Osmanlı Devleti’nin 6. padişahı olan Sultan II. Murad'ın türbesinin yanı sıra Osmanlı hanedanından şehzadelerin, eşlerinin, çocuklarının, valide sultanların ve saraylıların mezarlarının bulunduğu toplam 13 türbe bulunmaktadır. Karşı Duran Süleyman'a ait olan türbe ise külliyenin avlu duvarının dışında, yolun karşısındadır. En eski türbe 1449 senesinde Fatih Sultan Mehmed'in annesi Hüma Hatun için yaptırdığı türbedir. En geç yaptırılan türbe ise Sultan II. Selim'in 1553'te vefat eden kardeşi Şehzade Mustafa için 1574 tarihinde yaptırdığı türbedir. Türbelerin farklı yıllarda yapılmış ve bu alan zamanla türbeler topluluğu haline gelmiştir. Türbelerin mimarisi ile süslemeleri ayrı özellikler taşır.

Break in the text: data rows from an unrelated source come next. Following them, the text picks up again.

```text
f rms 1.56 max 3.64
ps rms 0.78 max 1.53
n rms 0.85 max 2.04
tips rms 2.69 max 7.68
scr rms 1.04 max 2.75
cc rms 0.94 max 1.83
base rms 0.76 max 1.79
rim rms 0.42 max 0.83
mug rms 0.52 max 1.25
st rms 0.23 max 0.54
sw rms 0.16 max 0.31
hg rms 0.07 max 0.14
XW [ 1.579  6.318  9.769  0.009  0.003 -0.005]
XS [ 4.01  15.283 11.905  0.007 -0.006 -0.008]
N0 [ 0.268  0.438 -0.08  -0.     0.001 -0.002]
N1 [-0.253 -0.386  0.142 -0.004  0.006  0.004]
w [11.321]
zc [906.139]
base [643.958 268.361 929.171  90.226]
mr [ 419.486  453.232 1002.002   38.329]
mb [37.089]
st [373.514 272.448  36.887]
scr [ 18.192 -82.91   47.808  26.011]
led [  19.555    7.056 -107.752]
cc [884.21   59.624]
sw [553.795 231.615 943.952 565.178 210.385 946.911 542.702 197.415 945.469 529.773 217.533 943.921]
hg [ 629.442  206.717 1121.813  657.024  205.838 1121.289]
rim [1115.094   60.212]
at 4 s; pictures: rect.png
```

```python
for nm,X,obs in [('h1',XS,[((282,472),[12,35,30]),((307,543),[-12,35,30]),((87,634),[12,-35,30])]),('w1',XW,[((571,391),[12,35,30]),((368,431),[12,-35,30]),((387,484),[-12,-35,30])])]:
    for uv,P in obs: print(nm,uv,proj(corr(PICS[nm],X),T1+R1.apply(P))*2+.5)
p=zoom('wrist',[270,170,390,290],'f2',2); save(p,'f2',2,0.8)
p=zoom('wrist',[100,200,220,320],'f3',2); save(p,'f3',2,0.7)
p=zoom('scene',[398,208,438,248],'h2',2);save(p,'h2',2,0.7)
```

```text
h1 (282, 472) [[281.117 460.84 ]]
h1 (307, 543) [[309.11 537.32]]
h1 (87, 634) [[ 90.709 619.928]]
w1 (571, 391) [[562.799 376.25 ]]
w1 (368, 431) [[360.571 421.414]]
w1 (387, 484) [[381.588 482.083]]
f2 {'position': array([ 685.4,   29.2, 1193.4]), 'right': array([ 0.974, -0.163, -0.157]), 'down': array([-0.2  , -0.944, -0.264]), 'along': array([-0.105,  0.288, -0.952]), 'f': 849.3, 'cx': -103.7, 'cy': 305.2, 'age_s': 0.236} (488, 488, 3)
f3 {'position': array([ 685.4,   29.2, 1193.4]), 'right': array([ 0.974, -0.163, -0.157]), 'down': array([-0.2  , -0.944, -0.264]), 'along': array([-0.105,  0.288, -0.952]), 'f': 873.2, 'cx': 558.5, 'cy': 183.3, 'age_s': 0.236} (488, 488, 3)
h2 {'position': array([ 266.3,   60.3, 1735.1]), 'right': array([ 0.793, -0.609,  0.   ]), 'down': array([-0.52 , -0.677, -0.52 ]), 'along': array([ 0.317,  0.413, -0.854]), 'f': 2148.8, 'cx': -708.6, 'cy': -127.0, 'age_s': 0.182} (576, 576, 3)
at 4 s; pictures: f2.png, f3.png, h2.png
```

Çini, ahşap ve kalem İşi süsleme sanatlarının en özgün ve sıra dışı örneklerini burada görmek mümkündür.

SULTAN II. MURAD
Sultan II. Murad, 1403 (Hicri 806) yılında Amasya’da doğmuştur. Babası; Osmanlı Devleti’nin 5.Sultanı Çelebi Sultan Mehmed, annesi; Emine Hatun’dur. 30 senelik saltanatı boyunca iyi bir yönetim örneği sergileyerek devletin her anlamda büyük gelişme göstermesine olanak sağlamıştır. Çocukluğu Amasya'da geçen Sultan II. Murad'a 1418 yılında Amasya valiliği görevi verilmiş, 1421 yılında babasının vefatından 41 gün sonra 18 yaşında iken Edirne'de tahta oturmuştur. Kendisini her anlamda yetiştiren II. Murad'ın şair, hattat ve askeri deha kimliği ön plandadır. 3 Şubat 1451 günü 47 yaşında Edime Sarayı'nda vefat etmiştir. Yerine ise oğlu Fatih Sultan Mehmet tahta çıkmıştır. Vasiyeti gereği yaptırmış olduğu Muradiye Camii'nin yanındaki türbeye defnedilmiştir. Yine vasiyeti gereği türbenin üzeri örtülmeyerek kenarlarına hafızların oturup Kur'an okuyabilmeleri için galerili inşa edilmiştir. II. Murad tarafından, 1425 senesinde, Bursa Kalesi ve Murad Hüdavendigar Külliyesi arasına, bugünkü Osmangazi İlçesi'nin Muradiye Semti'ne inşa ettirmiştir. Sultan II. Murad fethettikten sonra Edirne'yi devletin başkenti yaptığı halde külliyesini Bursa'ya yaptırmayı tercih etmiştir. Osmanlı padişahlarının Bursa'da yaptırdığı beşinci ve son külliye olan Muradiye; cami, hazire alanı, medrese, imaret, hamam, çeşme ve türbeler topluluğundan oluşmaktadır. Sıbyan mektebi ise, Muradiye Külliyesi ve Muradiye Medresesi ile ilişkili olarak 15. yüzyılda Sultan II. Murad döneminde, Fatih Sultan Mehmed’in annesi Hüma Hatun tarafından yaptırılmıştır. 1855 yılındaki depremden sonra tekrar inşa edilmiş ve Mahalle Mektebi olarak Murad-ı Sani adını almıştır. 1928’de yeni harflerin kabulünden sonra Cumhuriyet İlkokulu, 1938’de Onuncu İlkokul adı ile hizmet vermiş, 1948’den itibaren de Muradiye İlkokulu adıyla faaliyetini sürdürmektedir.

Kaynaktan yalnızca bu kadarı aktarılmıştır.